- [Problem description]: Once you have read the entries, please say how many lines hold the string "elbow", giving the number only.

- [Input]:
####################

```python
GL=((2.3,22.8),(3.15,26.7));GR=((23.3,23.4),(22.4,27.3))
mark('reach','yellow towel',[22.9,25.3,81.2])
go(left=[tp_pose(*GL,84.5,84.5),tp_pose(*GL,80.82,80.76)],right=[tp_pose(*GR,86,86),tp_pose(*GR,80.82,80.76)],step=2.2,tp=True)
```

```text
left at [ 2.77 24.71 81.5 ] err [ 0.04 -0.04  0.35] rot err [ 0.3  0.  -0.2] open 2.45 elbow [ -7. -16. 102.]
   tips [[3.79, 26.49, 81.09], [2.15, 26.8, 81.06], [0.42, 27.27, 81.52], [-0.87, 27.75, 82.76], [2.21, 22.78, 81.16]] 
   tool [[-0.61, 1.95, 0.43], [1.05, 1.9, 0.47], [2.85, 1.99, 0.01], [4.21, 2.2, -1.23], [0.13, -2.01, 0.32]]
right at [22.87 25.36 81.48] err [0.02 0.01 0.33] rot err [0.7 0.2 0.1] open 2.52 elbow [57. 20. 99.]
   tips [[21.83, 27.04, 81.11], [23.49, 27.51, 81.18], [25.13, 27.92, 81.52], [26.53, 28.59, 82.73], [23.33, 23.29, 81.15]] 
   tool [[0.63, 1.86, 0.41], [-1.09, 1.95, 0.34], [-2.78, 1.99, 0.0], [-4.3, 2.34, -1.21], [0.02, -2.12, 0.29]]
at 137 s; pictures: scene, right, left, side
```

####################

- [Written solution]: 2